Master Gardener Jennifer Tiegs stands in a shady area of the new landscape she has been designing at her Millwood home.
Master Gardener Jennifer Tiegs stands in a shady area of the new landscape she has been designing at her Millwood home.

When I profile local gardeners, I usually write about their lush, established plantings and interesting plant collections.

That isn’t the case today.

Jennifer Tiegs was willing to share the thought processes she’s gone through in designing her new garden.

A WSU/Spokane County Master Gardener since 2010, Tiegs purchased a 1930s home in Millwood last August. Sitting on a little over one-quarter of an acre, the lot had been neglected for years.

“I bought the house because of the large deck and outdoor space,” Tiegs said. “I started tackling the outside projects in early fall. Since everything was so overgrown, it wasn’t hard to figure out what needed to be done.”

First, she set to work eliminating the rampant vinca vine, setting up a composting system and removing some of the lawn to create a perennial bed.

Tiegs hired a certified arborist to address problem trees on the lot. Two old apricot trees, heavily shaded by a maple, needed to be removed. A maple crowding a mountain ash had to come out, too. The arborist will return in the fall to do more clean-up and remove more maples.

Over the winter, she developed a three- to five-year design plan – “planning, plotting and developing a rough idea of what I wanted to accomplish in my garden and how I was going to do that,” she said.

She made rough and measured drawings, searched online plant databases and asked herself whether she wanted a “mishmash of plants” or some type of theme. She consulted the reliable Sunset “Western Garden Book” as well as the Spokane County Master Gardener publication “Landscape Plants for the Inland Northwest.” If a plant caught her fancy, she did a Web search to determine if it would be a good fit.

“I also knew I needed to put in foundation plants first so I’d have a base to start from and see how they filled up the space. Some of my choices include ninebark Diablo, several varieties of spirea, a variegated Japanese maple, snowberry bushes and red-twig dogwood,” she said.

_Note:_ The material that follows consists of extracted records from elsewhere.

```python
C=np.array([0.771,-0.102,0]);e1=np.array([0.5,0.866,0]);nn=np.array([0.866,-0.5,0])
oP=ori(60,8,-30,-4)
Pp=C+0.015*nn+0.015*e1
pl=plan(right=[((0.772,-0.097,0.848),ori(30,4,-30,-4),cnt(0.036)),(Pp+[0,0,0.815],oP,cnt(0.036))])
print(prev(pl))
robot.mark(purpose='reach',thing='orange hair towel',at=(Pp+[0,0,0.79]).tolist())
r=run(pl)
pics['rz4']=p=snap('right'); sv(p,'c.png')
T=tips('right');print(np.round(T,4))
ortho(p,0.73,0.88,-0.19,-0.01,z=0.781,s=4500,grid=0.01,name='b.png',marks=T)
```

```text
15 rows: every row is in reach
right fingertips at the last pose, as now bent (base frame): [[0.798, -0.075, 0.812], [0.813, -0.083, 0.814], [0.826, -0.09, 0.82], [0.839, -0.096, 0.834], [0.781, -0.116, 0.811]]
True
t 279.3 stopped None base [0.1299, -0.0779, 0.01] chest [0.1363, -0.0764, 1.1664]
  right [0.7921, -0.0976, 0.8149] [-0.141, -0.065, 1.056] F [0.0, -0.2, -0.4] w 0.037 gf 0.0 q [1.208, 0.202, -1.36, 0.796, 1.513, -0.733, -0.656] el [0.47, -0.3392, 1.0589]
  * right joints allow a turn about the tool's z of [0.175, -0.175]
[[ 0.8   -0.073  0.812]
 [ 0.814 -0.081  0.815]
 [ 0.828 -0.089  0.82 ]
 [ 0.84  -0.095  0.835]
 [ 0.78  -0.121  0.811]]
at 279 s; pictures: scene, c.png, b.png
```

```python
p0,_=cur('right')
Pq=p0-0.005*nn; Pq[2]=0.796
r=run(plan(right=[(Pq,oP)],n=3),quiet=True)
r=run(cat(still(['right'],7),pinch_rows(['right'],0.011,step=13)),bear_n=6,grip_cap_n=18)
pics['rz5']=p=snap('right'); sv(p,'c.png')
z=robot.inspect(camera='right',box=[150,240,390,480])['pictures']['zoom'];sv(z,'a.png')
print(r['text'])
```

Many of her selections are geared toward attracting birds.

This spring, she built a 4-by-8-foot raised bed that she’s growing tomatoes and peppers in. She’s also been buying plants for a new perennial bed and figuring out her water consumption since she lives in an irrigation district.

“My main focus is to make sure the plants I’ve invested in get enough water so they can become established this year,” she said. “I almost feel like a babysitter because of caring for and nurturing the plants.”

She suggests that people wanting to plan a new landscape or renovate an old one first think about how they’ll use the space:

“Sit down with pencil and paper and sketch it out three or four times. Then sketch some more. When you’re ready to put everything in the ground, be flexible.

“And always keep an eye toward the following year. I understand all of my plantings won’t be done at once, and that it’s not going to look good in two years, and that’s OK.”